Because silence here is not neutrality. It’s complicity.

This isn’t a theoretical debate. I’ve been incarcerated in Alabama since 2006, and I’ve spent years in solitary confinement—not for violence or escape, but for speaking out against forced labor. Since 2016, I’ve helped organize work strikes, exposed illegal retaliation, and insisted that every person behind these walls deserves the right to refuse labor without facing abuse.

That’s not “insubordination.” That’s autonomy. That’s freedom. Those in prison have lost nearly everything, but under the U.S. Constitution we still have the right to say no to bodily abuse and exploitation. And the fact that such basic assertions of bodily integrity are met with punishment shows just how far this system has strayed from anything resembling rehabilitation.

People in prison are disciplined for refusing to work even when they are mentally or physically unable to perform the assigned task. There are men here with untreated injuries, degenerative conditions, serious mental illness—and still, refusal is met with sanctions. Write-ups. Lost parole dates. Transfers to higher-security prisons. Extended time in cages.

That is not a job. That is coercion. That is slavery—rebranded for the 21st century.

The question before the court is whether this system is legal under Alabama’s new constitution. But the question before the public is even more urgent: will we allow companies to profit from forced labor, while branding it “corrections”? Will we let corporate lawyers rewrite the meaning of abolition from inside federal courtrooms?

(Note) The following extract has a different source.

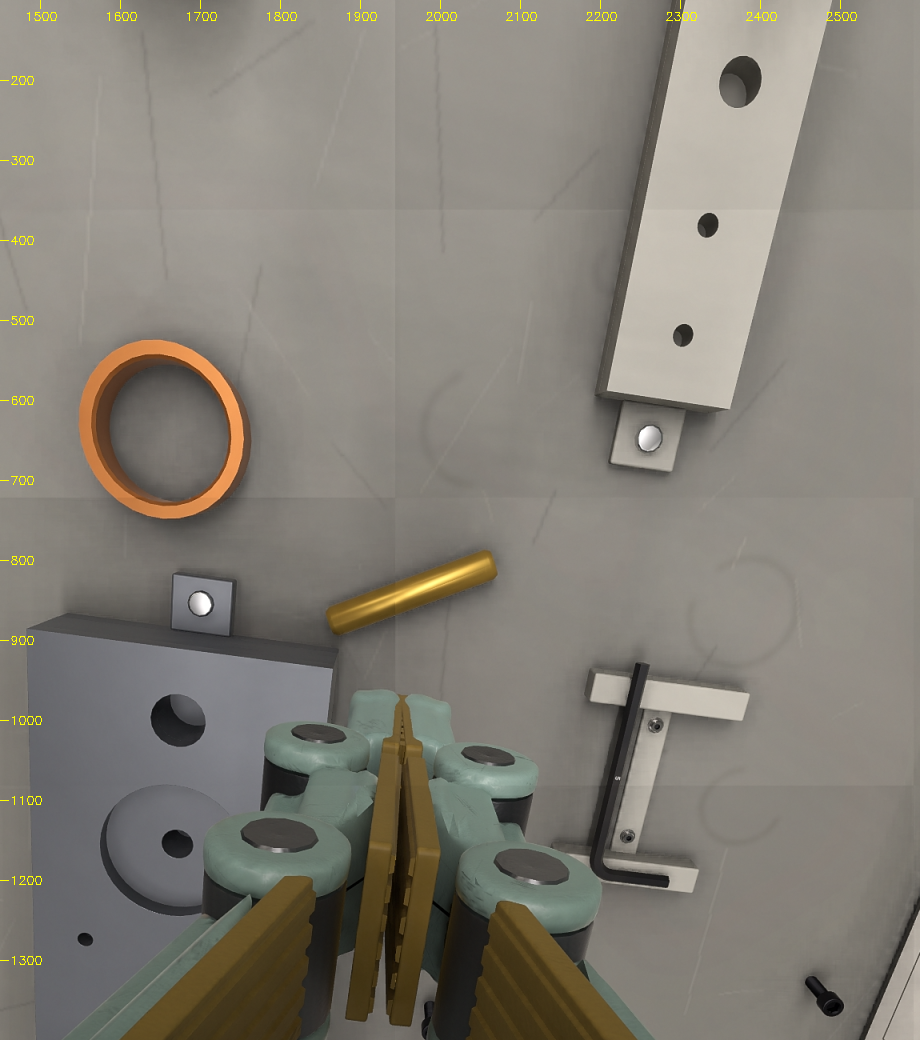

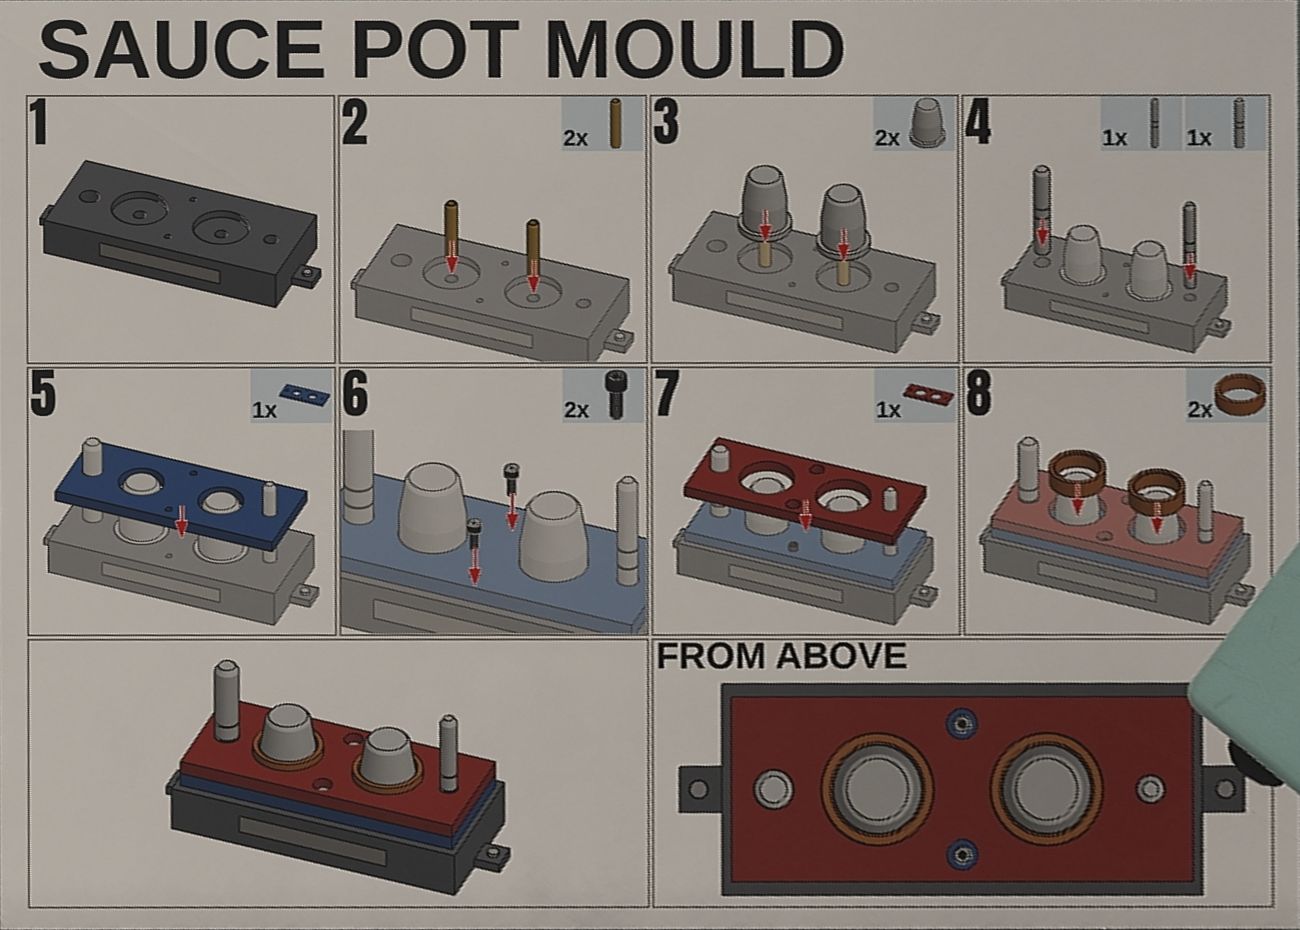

Alabama voters already made their decision. They banned slavery. Now it’s time for the courts—and the corporations—to honor that decision.

Anheuser-Busch can’t have it both ways. If they stand for justice, they must say so. If not, their name will remain attached to a defense that argues—in plain terms—that the right to be free from slavery does not belong to everyone.

The stakes could not be clearer. And neither could the line that’s been crossed.

Shaun Traywick

Shaun Traywick, known as “Swift Justice,” is a writer, prison abolitionist, and co-founder of Unheard Voices of the Concrete Jungle, a grassroots collective dedicated to elevating the experiences of incarcerated individuals in Alabama and beyond. He has become a leading voice in exposing abuses within the prison labor system and systemic violence in correctional facilities. His advocacy has been both personal and persistent: after enduring years in solitary confinement as retaliation for speaking out, Traywick has continued organizing from behind bars. His writing and efforts have been featured in Alabama Political Reporter, Rolling Stone, Solitary Watch, and other outlets — bringing national attention to deep-seated issues within the prison system.